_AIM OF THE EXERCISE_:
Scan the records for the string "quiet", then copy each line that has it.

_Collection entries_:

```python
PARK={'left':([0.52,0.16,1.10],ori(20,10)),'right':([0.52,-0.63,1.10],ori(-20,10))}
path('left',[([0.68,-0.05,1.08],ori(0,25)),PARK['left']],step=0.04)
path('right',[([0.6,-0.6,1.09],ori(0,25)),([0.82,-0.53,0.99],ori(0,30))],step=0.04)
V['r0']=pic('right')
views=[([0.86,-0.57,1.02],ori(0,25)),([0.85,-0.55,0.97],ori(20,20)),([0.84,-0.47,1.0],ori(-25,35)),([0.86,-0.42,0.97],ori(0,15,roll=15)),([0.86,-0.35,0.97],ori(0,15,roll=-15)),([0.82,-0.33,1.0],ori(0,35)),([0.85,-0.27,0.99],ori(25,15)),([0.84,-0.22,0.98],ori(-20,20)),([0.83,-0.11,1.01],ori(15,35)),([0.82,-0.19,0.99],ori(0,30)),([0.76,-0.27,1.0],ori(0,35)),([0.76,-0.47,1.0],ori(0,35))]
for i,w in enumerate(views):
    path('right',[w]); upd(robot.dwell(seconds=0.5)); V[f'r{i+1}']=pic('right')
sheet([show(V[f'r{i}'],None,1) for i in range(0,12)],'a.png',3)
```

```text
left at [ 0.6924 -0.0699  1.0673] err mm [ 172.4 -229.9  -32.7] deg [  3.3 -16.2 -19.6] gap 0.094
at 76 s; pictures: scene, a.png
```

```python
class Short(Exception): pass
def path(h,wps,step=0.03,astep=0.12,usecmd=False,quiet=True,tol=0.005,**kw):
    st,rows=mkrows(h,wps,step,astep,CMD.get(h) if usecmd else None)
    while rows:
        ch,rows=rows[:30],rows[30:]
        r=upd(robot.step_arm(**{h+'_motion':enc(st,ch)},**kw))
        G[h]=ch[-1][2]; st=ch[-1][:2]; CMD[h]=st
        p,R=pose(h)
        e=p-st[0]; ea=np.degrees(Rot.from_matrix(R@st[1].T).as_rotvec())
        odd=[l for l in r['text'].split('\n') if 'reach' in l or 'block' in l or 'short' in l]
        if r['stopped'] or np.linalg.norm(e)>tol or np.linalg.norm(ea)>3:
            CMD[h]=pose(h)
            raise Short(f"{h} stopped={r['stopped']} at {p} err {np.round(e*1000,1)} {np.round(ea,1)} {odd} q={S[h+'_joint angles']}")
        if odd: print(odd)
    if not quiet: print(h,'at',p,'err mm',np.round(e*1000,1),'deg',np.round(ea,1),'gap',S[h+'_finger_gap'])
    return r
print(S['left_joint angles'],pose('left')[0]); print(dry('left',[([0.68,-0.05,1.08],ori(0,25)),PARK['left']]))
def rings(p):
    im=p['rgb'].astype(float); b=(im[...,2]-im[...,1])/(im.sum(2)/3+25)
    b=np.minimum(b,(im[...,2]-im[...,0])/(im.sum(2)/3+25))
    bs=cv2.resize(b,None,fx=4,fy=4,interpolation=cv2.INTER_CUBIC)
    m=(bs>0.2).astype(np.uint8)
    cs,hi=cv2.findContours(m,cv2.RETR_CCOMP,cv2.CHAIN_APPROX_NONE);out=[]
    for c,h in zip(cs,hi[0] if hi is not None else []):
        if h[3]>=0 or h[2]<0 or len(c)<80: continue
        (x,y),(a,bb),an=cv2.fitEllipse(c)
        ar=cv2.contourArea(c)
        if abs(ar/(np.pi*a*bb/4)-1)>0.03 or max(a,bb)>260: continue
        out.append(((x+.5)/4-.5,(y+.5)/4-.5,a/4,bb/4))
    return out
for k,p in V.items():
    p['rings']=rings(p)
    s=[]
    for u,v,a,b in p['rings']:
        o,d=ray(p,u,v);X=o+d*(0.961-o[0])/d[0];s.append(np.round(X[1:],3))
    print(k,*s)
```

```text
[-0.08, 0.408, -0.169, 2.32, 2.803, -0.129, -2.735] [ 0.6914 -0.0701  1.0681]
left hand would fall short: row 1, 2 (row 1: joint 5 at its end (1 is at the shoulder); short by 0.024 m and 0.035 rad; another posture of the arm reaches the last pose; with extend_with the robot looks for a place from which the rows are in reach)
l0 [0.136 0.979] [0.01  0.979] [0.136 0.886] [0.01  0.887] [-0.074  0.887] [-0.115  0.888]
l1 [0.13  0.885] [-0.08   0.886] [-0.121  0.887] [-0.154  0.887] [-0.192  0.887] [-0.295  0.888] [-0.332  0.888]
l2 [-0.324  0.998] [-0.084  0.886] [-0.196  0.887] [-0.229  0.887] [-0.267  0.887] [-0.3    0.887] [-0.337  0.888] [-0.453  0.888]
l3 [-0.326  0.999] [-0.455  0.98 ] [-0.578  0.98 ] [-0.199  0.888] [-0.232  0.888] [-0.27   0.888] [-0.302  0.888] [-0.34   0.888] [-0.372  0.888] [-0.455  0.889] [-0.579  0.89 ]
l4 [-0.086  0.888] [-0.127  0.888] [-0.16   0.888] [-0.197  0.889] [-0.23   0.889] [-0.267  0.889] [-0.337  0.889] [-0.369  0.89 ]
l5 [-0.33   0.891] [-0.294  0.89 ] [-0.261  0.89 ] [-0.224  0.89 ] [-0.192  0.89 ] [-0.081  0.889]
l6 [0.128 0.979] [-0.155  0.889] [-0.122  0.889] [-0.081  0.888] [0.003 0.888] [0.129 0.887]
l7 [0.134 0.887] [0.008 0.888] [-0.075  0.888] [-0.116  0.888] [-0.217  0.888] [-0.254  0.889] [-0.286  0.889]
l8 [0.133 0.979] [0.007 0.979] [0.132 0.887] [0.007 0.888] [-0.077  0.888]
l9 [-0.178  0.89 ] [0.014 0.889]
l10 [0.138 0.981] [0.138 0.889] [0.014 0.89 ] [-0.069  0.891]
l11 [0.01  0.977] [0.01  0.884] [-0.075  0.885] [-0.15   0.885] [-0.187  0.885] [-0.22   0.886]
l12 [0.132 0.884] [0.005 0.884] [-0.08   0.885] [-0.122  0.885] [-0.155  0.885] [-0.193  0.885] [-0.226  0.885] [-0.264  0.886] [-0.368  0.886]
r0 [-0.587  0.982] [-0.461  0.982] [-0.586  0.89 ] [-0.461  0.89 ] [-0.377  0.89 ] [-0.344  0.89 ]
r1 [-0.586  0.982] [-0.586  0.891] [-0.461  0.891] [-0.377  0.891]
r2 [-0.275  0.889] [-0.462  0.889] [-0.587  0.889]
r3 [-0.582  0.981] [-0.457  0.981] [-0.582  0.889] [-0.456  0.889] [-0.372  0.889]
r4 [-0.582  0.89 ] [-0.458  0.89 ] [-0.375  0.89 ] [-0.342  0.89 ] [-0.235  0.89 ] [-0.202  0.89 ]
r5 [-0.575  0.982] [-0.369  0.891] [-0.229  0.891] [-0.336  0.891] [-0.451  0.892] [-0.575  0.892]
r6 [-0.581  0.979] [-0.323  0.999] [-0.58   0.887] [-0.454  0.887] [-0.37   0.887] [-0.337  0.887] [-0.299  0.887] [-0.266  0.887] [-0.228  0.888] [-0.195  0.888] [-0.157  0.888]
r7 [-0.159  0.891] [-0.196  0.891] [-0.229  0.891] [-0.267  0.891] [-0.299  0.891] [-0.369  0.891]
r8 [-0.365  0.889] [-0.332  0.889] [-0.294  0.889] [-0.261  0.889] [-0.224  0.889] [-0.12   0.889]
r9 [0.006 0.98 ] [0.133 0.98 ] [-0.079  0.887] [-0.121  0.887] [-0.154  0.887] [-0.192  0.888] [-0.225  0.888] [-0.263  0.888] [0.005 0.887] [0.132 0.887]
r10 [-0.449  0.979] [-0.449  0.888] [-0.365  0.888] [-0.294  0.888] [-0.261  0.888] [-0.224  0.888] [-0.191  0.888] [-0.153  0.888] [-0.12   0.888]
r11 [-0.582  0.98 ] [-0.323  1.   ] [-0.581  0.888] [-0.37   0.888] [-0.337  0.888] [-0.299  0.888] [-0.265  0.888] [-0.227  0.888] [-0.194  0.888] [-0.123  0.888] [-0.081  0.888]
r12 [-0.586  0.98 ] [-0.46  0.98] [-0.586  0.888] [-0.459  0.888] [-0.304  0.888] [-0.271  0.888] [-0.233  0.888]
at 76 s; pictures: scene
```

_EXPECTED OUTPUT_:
def path(h,wps,step=0.03,astep=0.12,usecmd=False,quiet=True,tol=0.005,**kw):
    if not quiet: print(h,'at',p,'err mm',np.round(e*1000,1),'deg',np.round(ea,1),'gap',S[h+'_finger_gap'])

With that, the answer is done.